Is this person’s history of brushes with the law actually affecting his work performance? If not, I consider it like out-of-the-office drug use - it’s none of your damn business, shut your mouth, and stop looking for dirt.

This. It’s probably not your responsibility to second-guess management’s decisions here. Do your job, not someone else’s.

I feel like everybody’s intentionally overlooking when I say this, but the guy may be going to jail in a couple of months according to the state of XYZ, and if/when he does, I inherit his poorly managed workload (on top of my own large workload). If he gets fired before that, the same thing happens to me.

Basically I’m screwed unless he gets a fairly lenient judge, but the domestic violence statutes in that state are not very forgiving toward guys who assault their wives more than once.

So, I guess I’m screwed in either case, time to move on.

I feel this would cause me to bring it to my boss’ attention, especially if I had a good relationship with my boss. You’d have to be careful about how you present it, but something along the lines of “I’ve discovered that X is in legal trouble and it could affect his ability to work. Are there contingency plans we can put in place to help manage the situation.” You don’t need to mention how you came across this information, it’s publicly available and how you discovered it is irrelevant.
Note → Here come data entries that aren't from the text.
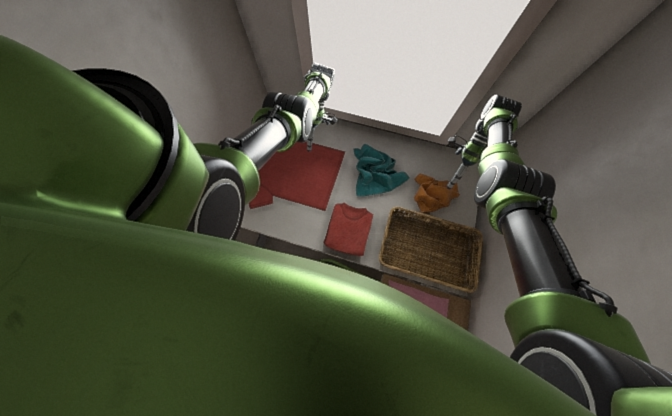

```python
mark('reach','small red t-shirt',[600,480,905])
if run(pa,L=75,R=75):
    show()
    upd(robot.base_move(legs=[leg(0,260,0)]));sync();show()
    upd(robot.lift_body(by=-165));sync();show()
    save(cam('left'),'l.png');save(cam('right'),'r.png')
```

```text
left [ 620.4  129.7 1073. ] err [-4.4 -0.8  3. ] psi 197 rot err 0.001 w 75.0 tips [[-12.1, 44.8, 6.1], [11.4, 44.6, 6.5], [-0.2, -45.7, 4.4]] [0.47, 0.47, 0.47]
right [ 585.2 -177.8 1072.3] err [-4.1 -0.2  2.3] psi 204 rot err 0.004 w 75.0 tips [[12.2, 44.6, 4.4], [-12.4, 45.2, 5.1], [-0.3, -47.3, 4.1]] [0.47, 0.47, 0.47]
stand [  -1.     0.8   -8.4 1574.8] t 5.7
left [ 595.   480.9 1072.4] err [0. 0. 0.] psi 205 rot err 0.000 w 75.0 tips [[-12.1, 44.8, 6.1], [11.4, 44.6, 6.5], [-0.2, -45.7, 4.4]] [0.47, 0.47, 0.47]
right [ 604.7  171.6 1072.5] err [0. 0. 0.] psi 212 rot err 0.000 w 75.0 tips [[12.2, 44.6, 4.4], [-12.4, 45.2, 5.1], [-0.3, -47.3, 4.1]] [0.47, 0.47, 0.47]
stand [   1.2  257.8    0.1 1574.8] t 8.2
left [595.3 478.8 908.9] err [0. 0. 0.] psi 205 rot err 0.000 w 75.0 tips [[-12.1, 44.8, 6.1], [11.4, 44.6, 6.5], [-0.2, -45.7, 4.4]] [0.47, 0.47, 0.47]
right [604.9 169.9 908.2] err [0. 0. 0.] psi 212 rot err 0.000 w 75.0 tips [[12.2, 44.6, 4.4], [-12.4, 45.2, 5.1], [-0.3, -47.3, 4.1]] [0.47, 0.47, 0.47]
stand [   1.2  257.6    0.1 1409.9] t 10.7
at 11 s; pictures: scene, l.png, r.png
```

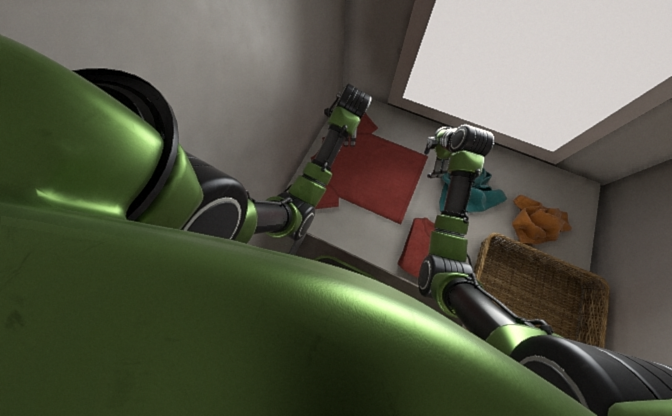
My job is all about managing risk and creating contingency plans, so I tend to view all this with that filter.

So it would be OK for him to get away with being a repeat abuser as long as you don’t get the extra work dumped on you? :eek: Sorry, but it’s really, really hard not to read that post that way.

Keep silent, watch it happen, act shocked.
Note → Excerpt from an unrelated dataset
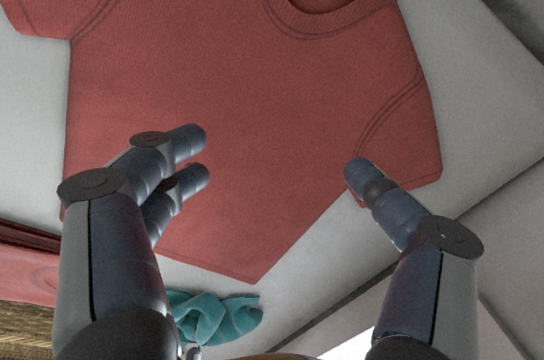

That was just to answer the 99% of people who ask (appropriately) why I even stuck my nose into this. It has an effect on me. If it didn’t, sure, the Municipal Court Judge gets to decide what he gets away with… you expect me to go on a vendetta and ruin the guy if he gets a light sentence?

If your job involves classified information, you could very well be required to disclose any information you have about another employee that would make him a poor risk for this (google “adverse information”). There may be other job categories that place similar requirements on employees. A review of your job’s employee manual (or a discreet chat with HR) might tell you what you are required to do.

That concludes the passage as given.